Price is what you pay. Value is what you get – Warren Buffett

 

About the author

Nari Kannan
  • Rushabh Mehta

    The advice is more relevant for service companies. Determining “value” in a product scenario is expensive since it varies for each customer. Also quality matters more than pricing.

    Another issue is the effect or scale. Low pricing (especially free) brings scale and scale brings revenue, feedback and a large community. By making hotmail free, email was revolutionized. By making high quality education free, KhanAcademy is revolutionizing education.
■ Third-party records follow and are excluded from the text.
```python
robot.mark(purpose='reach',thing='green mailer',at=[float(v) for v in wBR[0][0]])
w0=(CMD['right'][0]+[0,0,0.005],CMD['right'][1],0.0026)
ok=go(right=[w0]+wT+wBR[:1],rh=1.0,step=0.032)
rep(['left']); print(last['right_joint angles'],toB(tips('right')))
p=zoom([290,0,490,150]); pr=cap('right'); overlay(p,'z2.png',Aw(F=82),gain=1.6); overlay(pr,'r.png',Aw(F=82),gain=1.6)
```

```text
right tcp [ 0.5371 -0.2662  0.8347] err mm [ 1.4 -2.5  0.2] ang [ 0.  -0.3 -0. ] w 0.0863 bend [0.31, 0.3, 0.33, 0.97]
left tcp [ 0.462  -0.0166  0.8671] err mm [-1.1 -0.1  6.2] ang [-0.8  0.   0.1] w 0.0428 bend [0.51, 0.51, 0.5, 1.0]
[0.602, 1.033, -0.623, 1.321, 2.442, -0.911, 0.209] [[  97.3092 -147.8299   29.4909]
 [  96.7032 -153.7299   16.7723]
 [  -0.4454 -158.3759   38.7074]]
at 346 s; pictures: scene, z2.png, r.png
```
    In either case, absolute advice should always be avoided.

    • narikannan

      I diasgree. Value plays in every case. Competing on price has the same downward spiral in all cases.
      Services – No brainer. Price is not a good strategy.
      Products – Enterprise Product – No Brainer – Value can always be calculated. Quality affects value and if you calculate value it is included in it. Competing on price, never helps anyone. Even Microsoft has come up with Office365 Free for the first year and thereafter annual fee. Nothing is free. All observations in the article still applies.
      Products – SaaS Enterprise product – Multiple Hosted Plans, all the way from Free or Freemium to priced plans. Same story. You have what you charge and what value these things are can always be calculated – What is the total cost of other alternatives compared to this one? With Free Trial or Freemium plans, they are there only to give a sampling. If you provide all the valuable features for free, you would not be in business for long, even if you are burning venture money doing it. At some point in time you need to break-even.
      Consumer Products- Like Google or Yahoo or Hotmail. This is free for the consumers or it is the Eyeballs strategy as they call it. The Advertisers pay and they are their real customers. Google Ad rates need to compete with Bing ad rates and there is pricing involved. Khan Academy is burning venture money for now. Same story – at some point they all need to figure out what they need to charge and how to make money. Competitors are always there and you need to find your real customers somewhere and make them pay.
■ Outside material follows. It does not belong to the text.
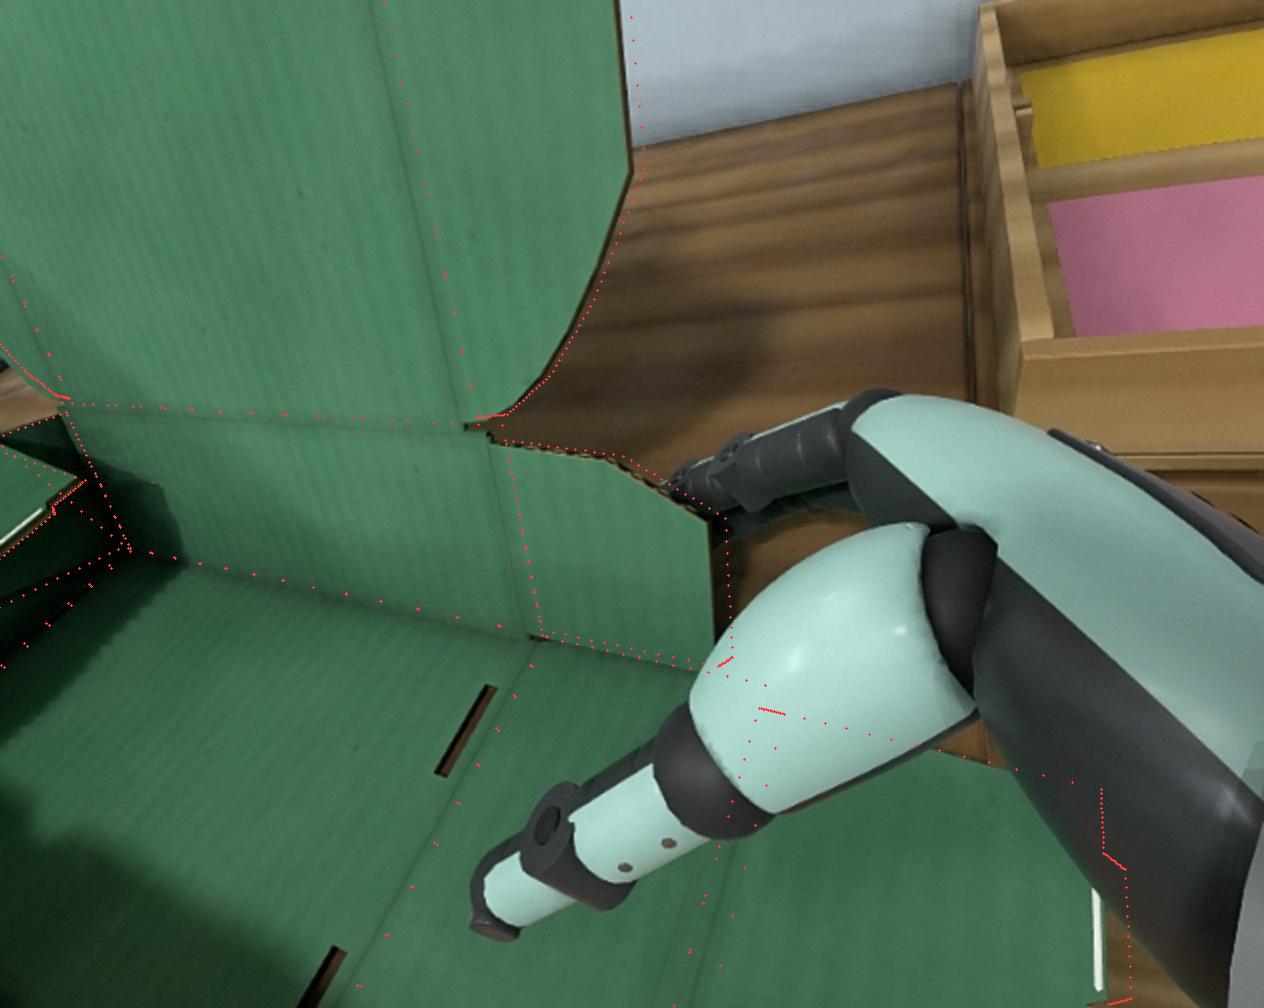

      Otherwise, they are all charities, not businesses!

      • Rushabh Mehta

        Thanks for the detailed answer. I agree for enterprise business value based pricing makes sense. Infact value probably makes sense if there is a “sales” process involved.

        Surplus is also a real phenomenon and driver. Value based pricing makes sense when what you have to sell exists in scarcity or you can control the availability or if you are selling a lifestyle product. With Free, you flip the equation. Google does not sell eyeballs, the eyeballs bring in the advertising business (there is a difference). It can only do so, because its search is pretty damn good and it has a “lock-in”.
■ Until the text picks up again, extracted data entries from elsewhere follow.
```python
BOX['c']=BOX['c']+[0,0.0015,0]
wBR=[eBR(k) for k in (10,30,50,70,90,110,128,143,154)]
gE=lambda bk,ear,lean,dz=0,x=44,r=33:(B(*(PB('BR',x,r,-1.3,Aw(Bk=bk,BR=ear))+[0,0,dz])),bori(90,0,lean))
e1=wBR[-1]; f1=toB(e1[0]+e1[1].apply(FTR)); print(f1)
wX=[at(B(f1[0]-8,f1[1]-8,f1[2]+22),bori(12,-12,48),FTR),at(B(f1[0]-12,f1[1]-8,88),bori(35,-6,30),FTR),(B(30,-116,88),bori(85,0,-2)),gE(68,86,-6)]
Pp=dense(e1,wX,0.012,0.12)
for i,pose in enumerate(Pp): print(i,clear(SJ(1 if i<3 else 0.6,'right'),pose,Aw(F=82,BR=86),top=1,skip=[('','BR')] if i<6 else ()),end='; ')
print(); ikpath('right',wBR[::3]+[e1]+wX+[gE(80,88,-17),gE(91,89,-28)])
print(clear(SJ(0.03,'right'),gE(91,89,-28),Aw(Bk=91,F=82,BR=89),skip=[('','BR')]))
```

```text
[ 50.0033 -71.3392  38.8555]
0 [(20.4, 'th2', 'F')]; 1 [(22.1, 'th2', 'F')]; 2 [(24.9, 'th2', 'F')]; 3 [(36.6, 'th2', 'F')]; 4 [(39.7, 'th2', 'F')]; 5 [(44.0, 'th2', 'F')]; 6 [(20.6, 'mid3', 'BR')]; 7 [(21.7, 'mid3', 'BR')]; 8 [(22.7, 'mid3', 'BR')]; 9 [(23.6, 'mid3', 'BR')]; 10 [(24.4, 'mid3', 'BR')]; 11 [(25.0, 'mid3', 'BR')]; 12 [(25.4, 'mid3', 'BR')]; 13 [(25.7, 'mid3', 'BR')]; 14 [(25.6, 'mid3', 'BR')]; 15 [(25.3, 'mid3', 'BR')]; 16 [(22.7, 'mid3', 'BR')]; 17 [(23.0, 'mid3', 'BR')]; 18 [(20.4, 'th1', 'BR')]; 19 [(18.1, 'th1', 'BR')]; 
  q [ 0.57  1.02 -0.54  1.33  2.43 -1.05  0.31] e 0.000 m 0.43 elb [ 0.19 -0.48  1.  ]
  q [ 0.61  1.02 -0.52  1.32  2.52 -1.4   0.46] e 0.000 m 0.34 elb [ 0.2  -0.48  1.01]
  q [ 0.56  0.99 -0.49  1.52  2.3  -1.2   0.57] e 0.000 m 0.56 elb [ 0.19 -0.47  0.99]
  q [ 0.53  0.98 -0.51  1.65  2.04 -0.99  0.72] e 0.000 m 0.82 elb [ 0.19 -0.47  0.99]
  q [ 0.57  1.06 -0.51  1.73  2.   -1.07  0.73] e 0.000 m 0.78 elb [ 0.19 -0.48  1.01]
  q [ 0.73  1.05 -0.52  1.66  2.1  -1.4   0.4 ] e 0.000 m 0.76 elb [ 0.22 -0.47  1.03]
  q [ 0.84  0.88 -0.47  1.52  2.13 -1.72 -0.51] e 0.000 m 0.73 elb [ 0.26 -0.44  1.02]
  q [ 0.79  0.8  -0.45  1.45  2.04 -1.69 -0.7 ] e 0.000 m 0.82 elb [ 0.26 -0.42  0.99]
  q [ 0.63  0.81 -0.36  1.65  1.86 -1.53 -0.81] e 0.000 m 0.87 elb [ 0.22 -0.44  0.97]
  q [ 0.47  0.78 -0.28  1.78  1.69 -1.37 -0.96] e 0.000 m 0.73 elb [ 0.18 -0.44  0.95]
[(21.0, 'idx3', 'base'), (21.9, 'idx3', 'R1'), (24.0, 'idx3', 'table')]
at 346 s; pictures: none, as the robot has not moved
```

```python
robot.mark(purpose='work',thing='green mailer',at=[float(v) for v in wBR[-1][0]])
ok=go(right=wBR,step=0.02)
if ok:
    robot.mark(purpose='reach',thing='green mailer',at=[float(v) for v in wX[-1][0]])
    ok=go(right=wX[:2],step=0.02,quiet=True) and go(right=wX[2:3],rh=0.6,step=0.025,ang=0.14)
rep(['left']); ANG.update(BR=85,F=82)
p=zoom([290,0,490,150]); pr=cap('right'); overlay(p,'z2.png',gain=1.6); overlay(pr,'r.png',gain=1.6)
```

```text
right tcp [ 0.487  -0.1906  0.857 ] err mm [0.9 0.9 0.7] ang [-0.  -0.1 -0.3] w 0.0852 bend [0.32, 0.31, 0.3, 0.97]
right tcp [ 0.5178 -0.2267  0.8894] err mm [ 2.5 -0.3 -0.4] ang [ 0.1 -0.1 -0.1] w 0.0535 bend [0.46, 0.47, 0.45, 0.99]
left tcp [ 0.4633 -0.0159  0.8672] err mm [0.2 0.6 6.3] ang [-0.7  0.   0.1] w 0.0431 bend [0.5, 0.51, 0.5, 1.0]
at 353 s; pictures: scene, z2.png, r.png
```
        Enterprise is changing too. Tools like Dropbox, Trello, Slack, GitHub offer generous free plans. Think about SalesForce vs Zoho. Ofcourse you have to charge for premium features and design a pay-wall that targets customers that have ability to pay. That does not mean pricing is not a competitive strategy.

        With time most products become commodity and there will always be a mass market. Look at history of products from cars to smartphones to burgers. If you look at mass market players, they all compete on price. Does not mean they are “cheap” or bad businesses. They have a different model. Here you have to compete on scale that will justify your price. The only reason an average SAAS product costs more than a smartphone is scale. And the only way to reach a large market is by making the product very cheap, ideally free.

  • Sachin Bhatia

    In case of product value plays but you can not look at it case by case. You have to understand the segment and create value for that segment and then play in that segment. Often it is tough and takes time but nothing is worse than being everywhere and not knowing value in any segment.